Lucky me!
This morning, somewhere in the rolling hills of western Maryland, an angry old man is ranting against America and its constitutionally established institutions. Amongst the targets of his diatribes are the Supreme Court and the decisions with which he disagrees. He's calling the court's rulings "illegitimate" and "dangerous"... he's characterizing them as "destabilizing."
Joe Biden has jetted off for another long-weekend vacation, this time to Camp David, to celebrate the 4th of July weekend. But celebrating the 4th of July seems antipodally at odds with his anti-American rants. That's because the holiday represents the birth of a systemically racist country founded by white supremacists, a place that's never been exceptional, a place filled with archaic, patriarchal institutions... like the Supreme Court, all of which continue to oppress real patriots... Joe Biden supporters who burn the flag and promise to renounce their citizenship... but never do.
So, as Joe Biden stumbles around Camp David, dripping ice cream on his shirt and falling off bicycles, yet another ruling by the Supreme Court has left Joe Biden supporters apoplectic. The court ruled that the EPA cannot enact regulations by administrative fiat; instead, congress must pass laws to address the problems identified. What a novel idea!
In response, Barack Obama, Al Gore, and Joe Biden's current climate change czar, the jet-setting John Kerry, have issued apocalyptically dire climate change warnings... each from his oceanfront estate, apparently immune from the "rising seas" they assure us will soon wash away the world's coastlines.
Meanwhile, the planet's most scholarly climatologist has weighed in, too... Sandy Cortez, former Boston University party girl and erstwhile bartender, has made an unequivocal declaration based upon her vast knowledge and experience in matters of water and ice... critical components of a bourbon and branch on the rocks. She's taken time off from bashing the repeal of Roe v. Wade to warn against the Supreme Court's EPA ruling... it will most assuredly hasten the planet's demise and, according to Sandy Cortez, even before the decision, we had less than 10 years to live.
Which is great news as far as I'm concerned; it inspired my opening line... "Lucky me!"
That's because 10 years, assuming I even make it through another day, would put me at 81, which seriously bumps-up against my expiration date. How reassuring it is to know I won't be making my exit alone. If Sandy Cortez is right... and to question her would be misogynistic, racist, and discriminatory against those with toothy equine physiognomies, I'll have plenty of company on the way out... 8 billion-worth, as life on earth comes to its fiery hellscape terminus.

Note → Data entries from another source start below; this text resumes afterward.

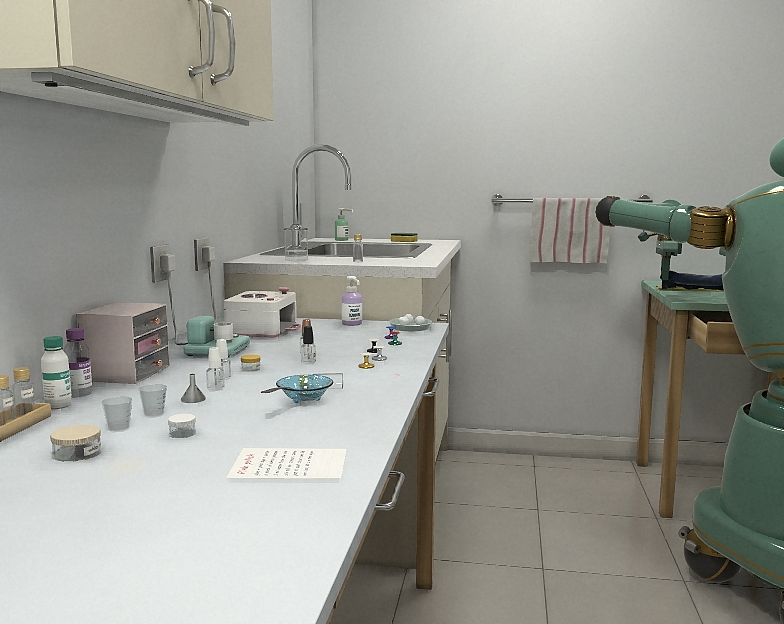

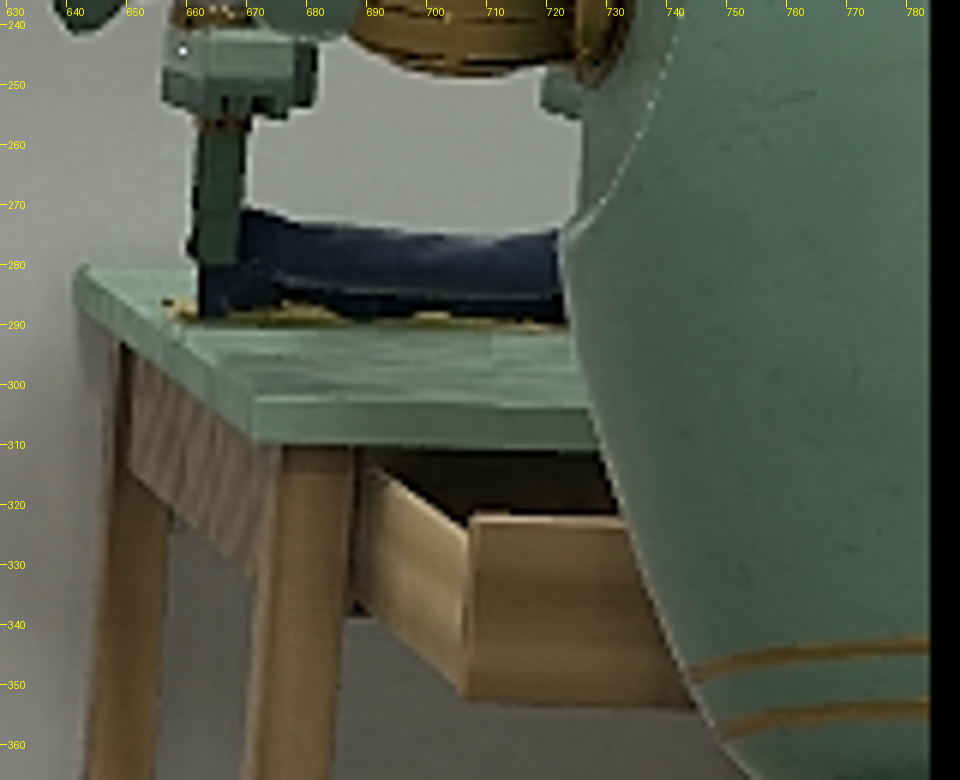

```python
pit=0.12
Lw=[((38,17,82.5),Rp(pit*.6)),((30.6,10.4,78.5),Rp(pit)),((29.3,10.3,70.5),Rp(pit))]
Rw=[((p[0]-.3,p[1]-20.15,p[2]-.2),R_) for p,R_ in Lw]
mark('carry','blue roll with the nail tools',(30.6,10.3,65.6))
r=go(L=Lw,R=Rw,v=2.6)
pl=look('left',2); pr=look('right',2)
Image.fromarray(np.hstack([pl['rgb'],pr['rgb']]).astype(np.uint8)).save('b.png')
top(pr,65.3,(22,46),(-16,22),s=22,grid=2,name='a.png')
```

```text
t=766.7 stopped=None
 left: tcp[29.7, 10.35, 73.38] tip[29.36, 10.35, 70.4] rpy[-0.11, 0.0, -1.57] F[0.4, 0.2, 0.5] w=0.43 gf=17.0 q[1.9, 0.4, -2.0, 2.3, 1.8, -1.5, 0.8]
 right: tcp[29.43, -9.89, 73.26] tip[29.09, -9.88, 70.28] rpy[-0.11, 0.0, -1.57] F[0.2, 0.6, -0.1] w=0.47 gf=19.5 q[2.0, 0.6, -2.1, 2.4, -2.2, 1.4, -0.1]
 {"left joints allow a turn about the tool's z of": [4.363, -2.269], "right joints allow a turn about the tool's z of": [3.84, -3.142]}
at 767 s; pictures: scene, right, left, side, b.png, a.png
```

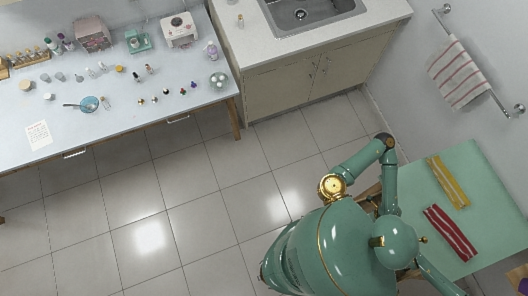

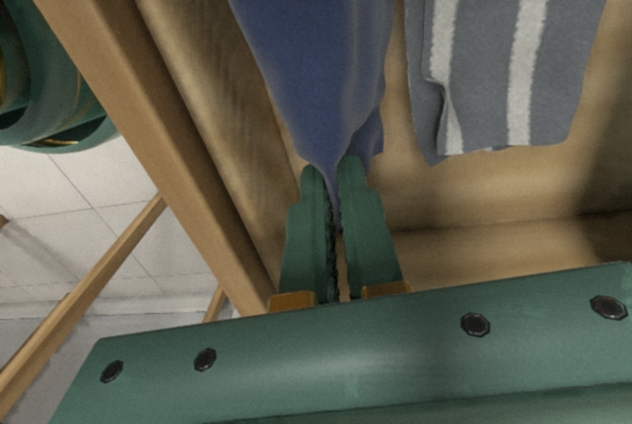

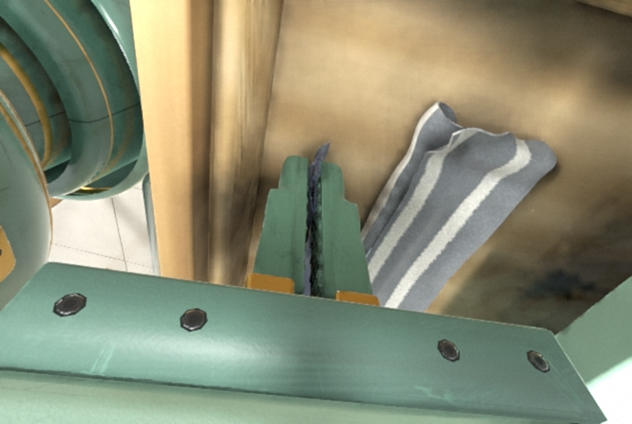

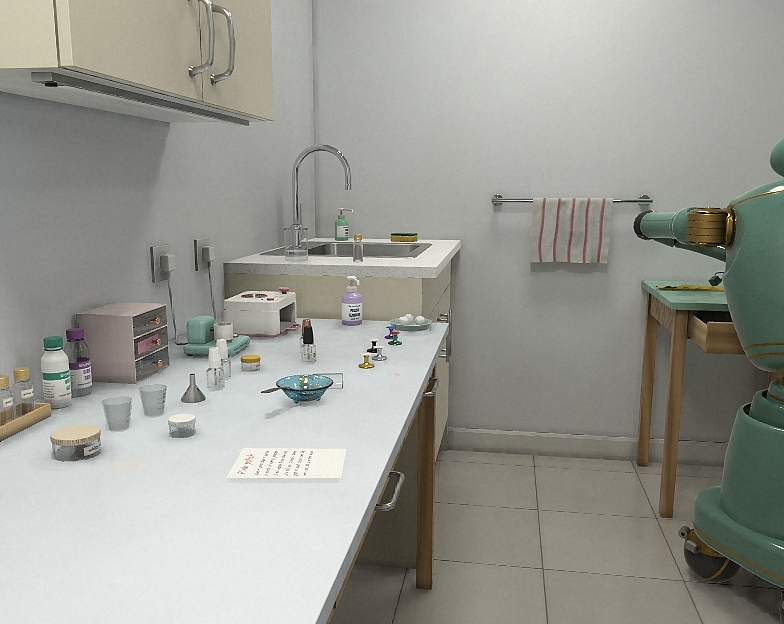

Back at Camp David, Joe Biden rants on, blissfully unaware of anything that challenges his intellectual and cognitive capabilities, which is just about everything. On Monday, he'll be celebrating the 4th of July with a melted ice cream cone in one hand and a sparkler in the other.
Fortunately, Joe Biden's Visiting Angels are proactive so, along with a big supply of Ensure and Depends, they brought along plenty of Silvadene cream for his burned fingers, too.